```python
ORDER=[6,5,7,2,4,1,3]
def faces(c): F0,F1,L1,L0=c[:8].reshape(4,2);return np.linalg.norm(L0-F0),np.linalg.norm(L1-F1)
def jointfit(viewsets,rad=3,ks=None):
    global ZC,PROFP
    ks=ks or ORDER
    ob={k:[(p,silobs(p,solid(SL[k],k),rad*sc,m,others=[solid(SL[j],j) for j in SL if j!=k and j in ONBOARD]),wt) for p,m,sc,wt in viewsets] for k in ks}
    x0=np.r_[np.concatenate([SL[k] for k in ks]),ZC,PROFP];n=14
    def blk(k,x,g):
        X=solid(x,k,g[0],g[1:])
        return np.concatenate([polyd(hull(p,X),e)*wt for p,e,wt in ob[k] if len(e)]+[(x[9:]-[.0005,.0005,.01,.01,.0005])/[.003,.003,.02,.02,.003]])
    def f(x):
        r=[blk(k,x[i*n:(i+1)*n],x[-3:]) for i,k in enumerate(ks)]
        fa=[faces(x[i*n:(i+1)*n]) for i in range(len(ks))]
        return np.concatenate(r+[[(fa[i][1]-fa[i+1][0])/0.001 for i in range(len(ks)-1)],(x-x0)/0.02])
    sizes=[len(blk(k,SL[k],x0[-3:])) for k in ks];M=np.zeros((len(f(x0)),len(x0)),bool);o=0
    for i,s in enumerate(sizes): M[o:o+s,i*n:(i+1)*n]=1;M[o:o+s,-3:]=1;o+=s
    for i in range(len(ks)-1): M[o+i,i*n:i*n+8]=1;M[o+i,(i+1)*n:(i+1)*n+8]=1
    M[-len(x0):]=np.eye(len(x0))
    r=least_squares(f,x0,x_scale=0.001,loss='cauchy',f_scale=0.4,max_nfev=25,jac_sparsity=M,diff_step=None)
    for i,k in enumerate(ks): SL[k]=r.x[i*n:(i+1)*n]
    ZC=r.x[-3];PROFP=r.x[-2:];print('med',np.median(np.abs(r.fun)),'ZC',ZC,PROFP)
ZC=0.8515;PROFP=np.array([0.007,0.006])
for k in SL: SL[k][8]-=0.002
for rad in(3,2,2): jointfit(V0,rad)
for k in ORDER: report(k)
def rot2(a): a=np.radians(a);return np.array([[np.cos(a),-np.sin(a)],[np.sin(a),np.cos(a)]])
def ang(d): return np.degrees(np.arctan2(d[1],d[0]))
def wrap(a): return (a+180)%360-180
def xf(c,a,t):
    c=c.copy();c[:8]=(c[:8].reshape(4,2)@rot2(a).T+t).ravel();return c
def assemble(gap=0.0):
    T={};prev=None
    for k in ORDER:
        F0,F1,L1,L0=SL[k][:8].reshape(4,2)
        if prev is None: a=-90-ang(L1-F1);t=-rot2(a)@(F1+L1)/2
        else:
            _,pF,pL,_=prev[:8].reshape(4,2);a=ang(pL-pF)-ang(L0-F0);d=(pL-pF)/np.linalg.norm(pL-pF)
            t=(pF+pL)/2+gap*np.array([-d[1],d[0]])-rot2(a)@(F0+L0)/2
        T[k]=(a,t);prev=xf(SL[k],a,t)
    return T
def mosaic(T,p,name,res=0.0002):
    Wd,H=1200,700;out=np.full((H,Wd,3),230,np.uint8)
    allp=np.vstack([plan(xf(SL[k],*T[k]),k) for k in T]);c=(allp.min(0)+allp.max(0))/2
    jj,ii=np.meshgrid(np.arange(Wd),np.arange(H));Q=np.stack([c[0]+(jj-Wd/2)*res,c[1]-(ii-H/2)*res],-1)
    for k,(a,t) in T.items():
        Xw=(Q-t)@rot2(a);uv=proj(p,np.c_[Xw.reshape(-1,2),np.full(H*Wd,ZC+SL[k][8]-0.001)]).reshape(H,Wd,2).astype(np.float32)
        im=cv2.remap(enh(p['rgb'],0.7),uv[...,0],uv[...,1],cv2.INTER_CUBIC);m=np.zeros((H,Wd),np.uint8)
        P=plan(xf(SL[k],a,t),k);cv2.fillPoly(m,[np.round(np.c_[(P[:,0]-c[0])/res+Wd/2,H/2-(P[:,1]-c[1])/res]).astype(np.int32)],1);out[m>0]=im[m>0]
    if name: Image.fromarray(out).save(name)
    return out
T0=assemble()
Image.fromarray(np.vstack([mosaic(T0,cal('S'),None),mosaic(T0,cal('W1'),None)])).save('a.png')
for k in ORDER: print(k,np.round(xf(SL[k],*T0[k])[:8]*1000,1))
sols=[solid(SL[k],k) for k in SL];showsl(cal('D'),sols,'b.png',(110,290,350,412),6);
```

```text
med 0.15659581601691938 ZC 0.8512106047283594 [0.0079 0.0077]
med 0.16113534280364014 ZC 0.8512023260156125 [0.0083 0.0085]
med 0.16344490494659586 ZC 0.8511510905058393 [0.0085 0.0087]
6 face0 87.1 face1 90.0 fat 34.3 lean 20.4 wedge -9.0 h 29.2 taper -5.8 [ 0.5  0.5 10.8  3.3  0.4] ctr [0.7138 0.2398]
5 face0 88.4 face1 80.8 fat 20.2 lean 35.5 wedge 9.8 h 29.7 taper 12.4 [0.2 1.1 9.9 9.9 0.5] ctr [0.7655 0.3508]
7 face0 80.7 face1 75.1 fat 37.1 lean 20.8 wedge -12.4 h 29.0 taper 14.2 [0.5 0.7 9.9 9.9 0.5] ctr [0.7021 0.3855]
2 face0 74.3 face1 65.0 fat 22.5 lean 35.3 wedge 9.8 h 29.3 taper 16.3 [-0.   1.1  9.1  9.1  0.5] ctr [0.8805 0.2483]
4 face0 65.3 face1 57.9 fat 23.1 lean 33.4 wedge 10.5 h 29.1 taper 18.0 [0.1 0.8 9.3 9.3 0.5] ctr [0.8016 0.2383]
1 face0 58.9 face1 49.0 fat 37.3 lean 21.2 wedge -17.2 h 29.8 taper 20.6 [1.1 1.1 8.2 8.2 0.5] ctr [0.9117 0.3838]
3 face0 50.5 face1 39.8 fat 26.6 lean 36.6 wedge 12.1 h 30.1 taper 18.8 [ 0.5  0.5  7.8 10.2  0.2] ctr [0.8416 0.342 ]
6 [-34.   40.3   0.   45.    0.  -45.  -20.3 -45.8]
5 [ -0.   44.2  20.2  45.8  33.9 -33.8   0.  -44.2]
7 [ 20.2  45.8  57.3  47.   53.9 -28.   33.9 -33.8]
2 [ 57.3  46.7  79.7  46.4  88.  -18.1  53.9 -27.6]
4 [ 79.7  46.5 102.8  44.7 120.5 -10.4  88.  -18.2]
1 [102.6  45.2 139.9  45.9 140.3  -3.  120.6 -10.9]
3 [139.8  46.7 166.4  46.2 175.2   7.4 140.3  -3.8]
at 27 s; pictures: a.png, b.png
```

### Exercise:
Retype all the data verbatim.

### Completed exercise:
```python
ORDER=[6,5,7,2,4,1,3]
def faces(c): F0,F1,L1,L0=c[:8].reshape(4,2);return np.linalg.norm(L0-F0),np.linalg.norm(L1-F1)
def jointfit(viewsets,rad=3,ks=None):
    global ZC,PROFP
    ks=ks or ORDER
    ob={k:[(p,silobs(p,solid(SL[k],k),rad*sc,m,others=[solid(SL[j],j) for j in SL if j!=k and j in ONBOARD]),wt) for p,m,sc,wt in viewsets] for k in ks}
    x0=np.r_[np.concatenate([SL[k] for k in ks]),ZC,PROFP];n=14
    def blk(k,x,g):
        X=solid(x,k,g[0],g[1:])
        return np.concatenate([polyd(hull(p,X),e)*wt for p,e,wt in ob[k] if len(e)]+[(x[9:]-[.0005,.0005,.01,.01,.0005])/[.003,.003,.02,.02,.003]])
    def f(x):
        r=[blk(k,x[i*n:(i+1)*n],x[-3:]) for i,k in enumerate(ks)]
        fa=[faces(x[i*n:(i+1)*n]) for i in range(len(ks))]
        return np.concatenate(r+[[(fa[i][1]-fa[i+1][0])/0.001 for i in range(len(ks)-1)],(x-x0)/0.02])
    sizes=[len(blk(k,SL[k],x0[-3:])) for k in ks];M=np.zeros((len(f(x0)),len(x0)),bool);o=0
    for i,s in enumerate(sizes): M[o:o+s,i*n:(i+1)*n]=1;M[o:o+s,-3:]=1;o+=s
    for i in range(len(ks)-1): M[o+i,i*n:i*n+8]=1;M[o+i,(i+1)*n:(i+1)*n+8]=1
    M[-len(x0):]=np.eye(len(x0))
    r=least_squares(f,x0,x_scale=0.001,loss='cauchy',f_scale=0.4,max_nfev=25,jac_sparsity=M,diff_step=None)
    for i,k in enumerate(ks): SL[k]=r.x[i*n:(i+1)*n]
    ZC=r.x[-3];PROFP=r.x[-2:];print('med',np.median(np.abs(r.fun)),'ZC',ZC,PROFP)
ZC=0.8515;PROFP=np.array([0.007,0.006])
for k in SL: SL[k][8]-=0.002
for rad in(3,2,2): jointfit(V0,rad)
for k in ORDER: report(k)
def rot2(a): a=np.radians(a);return np.array([[np.cos(a),-np.sin(a)],[np.sin(a),np.cos(a)]])
def ang(d): return np.degrees(np.arctan2(d[1],d[0]))
def wrap(a): return (a+180)%360-180
def xf(c,a,t):
    c=c.copy();c[:8]=(c[:8].reshape(4,2)@rot2(a).T+t).ravel();return c
def assemble(gap=0.0):
    T={};prev=None
    for k in ORDER:
        F0,F1,L1,L0=SL[k][:8].reshape(4,2)
        if prev is None: a=-90-ang(L1-F1);t=-rot2(a)@(F1+L1)/2
        else:
            _,pF,pL,_=prev[:8].reshape(4,2);a=ang(pL-pF)-ang(L0-F0);d=(pL-pF)/np.linalg.norm(pL-pF)
            t=(pF+pL)/2+gap*np.array([-d[1],d[0]])-rot2(a)@(F0+L0)/2
        T[k]=(a,t);prev=xf(SL[k],a,t)
    return T
def mosaic(T,p,name,res=0.0002):
    Wd,H=1200,700;out=np.full((H,Wd,3),230,np.uint8)
    allp=np.vstack([plan(xf(SL[k],*T[k]),k) for k in T]);c=(allp.min(0)+allp.max(0))/2
    jj,ii=np.meshgrid(np.arange(Wd),np.arange(H));Q=np.stack([c[0]+(jj-Wd/2)*res,c[1]-(ii-H/2)*res],-1)
    for k,(a,t) in T.items():
        Xw=(Q-t)@rot2(a);uv=proj(p,np.c_[Xw.reshape(-1,2),np.full(H*Wd,ZC+SL[k][8]-0.001)]).reshape(H,Wd,2).astype(np.float32)
        im=cv2.remap(enh(p['rgb'],0.7),uv[...,0],uv[...,1],cv2.INTER_CUBIC);m=np.zeros((H,Wd),np.uint8)
        P=plan(xf(SL[k],a,t),k);cv2.fillPoly(m,[np.round(np.c_[(P[:,0]-c[0])/res+Wd/2,H/2-(P[:,1]-c[1])/res]).astype(np.int32)],1);out[m>0]=im[m>0]
    if name: Image.fromarray(out).save(name)
    return out
T0=assemble()
Image.fromarray(np.vstack([mosaic(T0,cal('S'),None),mosaic(T0,cal('W1'),None)])).save('a.png')
for k in ORDER: print(k,np.round(xf(SL[k],*T0[k])[:8]*1000,1))
sols=[solid(SL[k],k) for k in SL];showsl(cal('D'),sols,'b.png',(110,290,350,412),6);
```

```text
med 0.15659581601691938 ZC 0.8512106047283594 [0.0079 0.0077]
med 0.16113534280364014 ZC 0.8512023260156125 [0.0083 0.0085]
med 0.16344490494659586 ZC 0.8511510905058393 [0.0085 0.0087]
6 face0 87.1 face1 90.0 fat 34.3 lean 20.4 wedge -9.0 h 29.2 taper -5.8 [ 0.5  0.5 10.8  3.3  0.4] ctr [0.7138 0.2398]
5 face0 88.4 face1 80.8 fat 20.2 lean 35.5 wedge 9.8 h 29.7 taper 12.4 [0.2 1.1 9.9 9.9 0.5] ctr [0.7655 0.3508]
7 face0 80.7 face1 75.1 fat 37.1 lean 20.8 wedge -12.4 h 29.0 taper 14.2 [0.5 0.7 9.9 9.9 0.5] ctr [0.7021 0.3855]
2 face0 74.3 face1 65.0 fat 22.5 lean 35.3 wedge 9.8 h 29.3 taper 16.3 [-0.   1.1  9.1  9.1  0.5] ctr [0.8805 0.2483]
4 face0 65.3 face1 57.9 fat 23.1 lean 33.4 wedge 10.5 h 29.1 taper 18.0 [0.1 0.8 9.3 9.3 0.5] ctr [0.8016 0.2383]
1 face0 58.9 face1 49.0 fat 37.3 lean 21.2 wedge -17.2 h 29.8 taper 20.6 [1.1 1.1 8.2 8.2 0.5] ctr [0.9117 0.3838]
3 face0 50.5 face1 39.8 fat 26.6 lean 36.6 wedge 12.1 h 30.1 taper 18.8 [ 0.5  0.5  7.8 10.2  0.2] ctr [0.8416 0.342 ]
6 [-34.   40.3   0.   45.    0.  -45.  -20.3 -45.8]
5 [ -0.   44.2  20.2  45.8  33.9 -33.8   0.  -44.2]
7 [ 20.2  45.8  57.3  47.   53.9 -28.   33.9 -33.8]
2 [ 57.3  46.7  79.7  46.4  88.  -18.1  53.9 -27.6]
4 [ 79.7  46.5 102.8  44.7 120.5 -10.4  88.  -18.2]
1 [102.6  45.2 139.9  45.9 140.3  -3.  120.6 -10.9]
3 [139.8  46.7 166.4  46.2 175.2   7.4 140.3  -3.8]
at 27 s; pictures: a.png, b.png
```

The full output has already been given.